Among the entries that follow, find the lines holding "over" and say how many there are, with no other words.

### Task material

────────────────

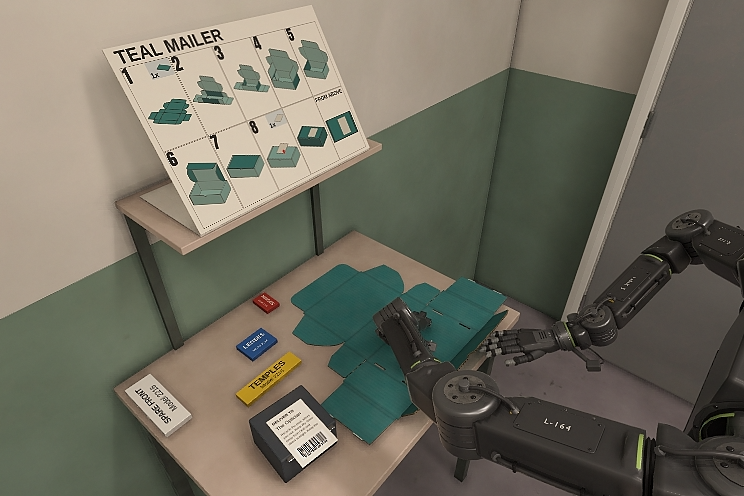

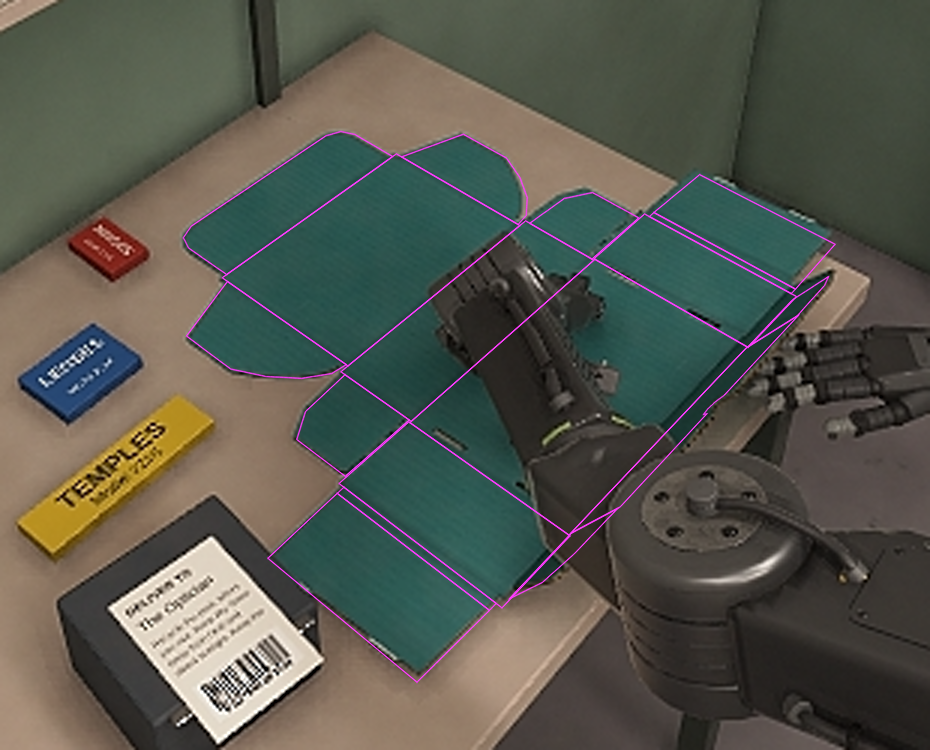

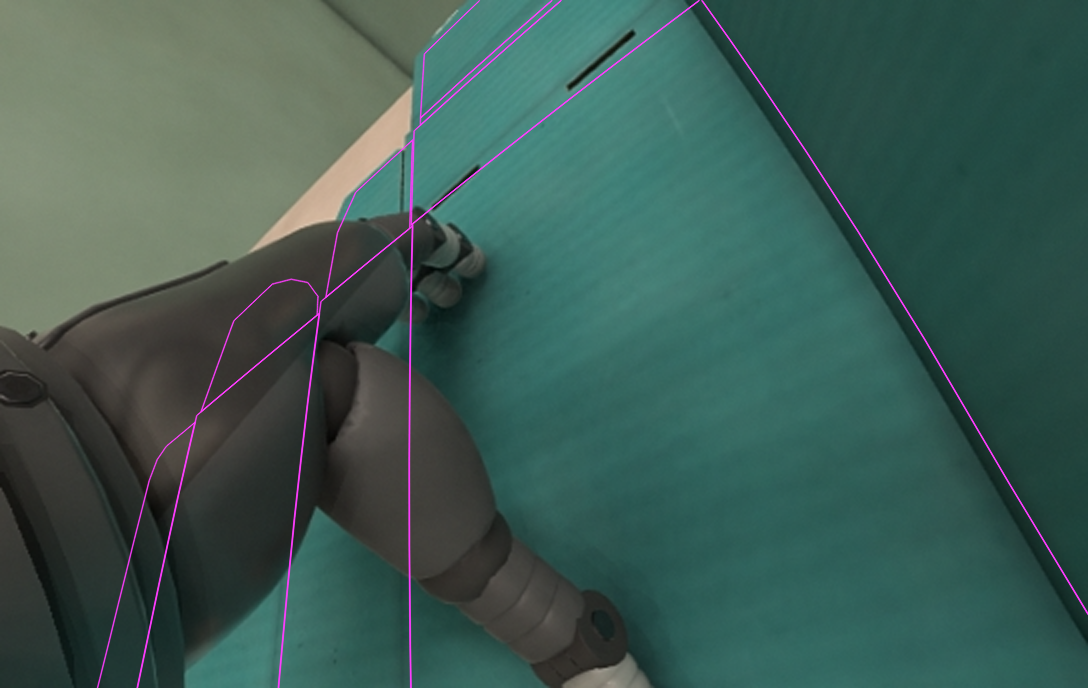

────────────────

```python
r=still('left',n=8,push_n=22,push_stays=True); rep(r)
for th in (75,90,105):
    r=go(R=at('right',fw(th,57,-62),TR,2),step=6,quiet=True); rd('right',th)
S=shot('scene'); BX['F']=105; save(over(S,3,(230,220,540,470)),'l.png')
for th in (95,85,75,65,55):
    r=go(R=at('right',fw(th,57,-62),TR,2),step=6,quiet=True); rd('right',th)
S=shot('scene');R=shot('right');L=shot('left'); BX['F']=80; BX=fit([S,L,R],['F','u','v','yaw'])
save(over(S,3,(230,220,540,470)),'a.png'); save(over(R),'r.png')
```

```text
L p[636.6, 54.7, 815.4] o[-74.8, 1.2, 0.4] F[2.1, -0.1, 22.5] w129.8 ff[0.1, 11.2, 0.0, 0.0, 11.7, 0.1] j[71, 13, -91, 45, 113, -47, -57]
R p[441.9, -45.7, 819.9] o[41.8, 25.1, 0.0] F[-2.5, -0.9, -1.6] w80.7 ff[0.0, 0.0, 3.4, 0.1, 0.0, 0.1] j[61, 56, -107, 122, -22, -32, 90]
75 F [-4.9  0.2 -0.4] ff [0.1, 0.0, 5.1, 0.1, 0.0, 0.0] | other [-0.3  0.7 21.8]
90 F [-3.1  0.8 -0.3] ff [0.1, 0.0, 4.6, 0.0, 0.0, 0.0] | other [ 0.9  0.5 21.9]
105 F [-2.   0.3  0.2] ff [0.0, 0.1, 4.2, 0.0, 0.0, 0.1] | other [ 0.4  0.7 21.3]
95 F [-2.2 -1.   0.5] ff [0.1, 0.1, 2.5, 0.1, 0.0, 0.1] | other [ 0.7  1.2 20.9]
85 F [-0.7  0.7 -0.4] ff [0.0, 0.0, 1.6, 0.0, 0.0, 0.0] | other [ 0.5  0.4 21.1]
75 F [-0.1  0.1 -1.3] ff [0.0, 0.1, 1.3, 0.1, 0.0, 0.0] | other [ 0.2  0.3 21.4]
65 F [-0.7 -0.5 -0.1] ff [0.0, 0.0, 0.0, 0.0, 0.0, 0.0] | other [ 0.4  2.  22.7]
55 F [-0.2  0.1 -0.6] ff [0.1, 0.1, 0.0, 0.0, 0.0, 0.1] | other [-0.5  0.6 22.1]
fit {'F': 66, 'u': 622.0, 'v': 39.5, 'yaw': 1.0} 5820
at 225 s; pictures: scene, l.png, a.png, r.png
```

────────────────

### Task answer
2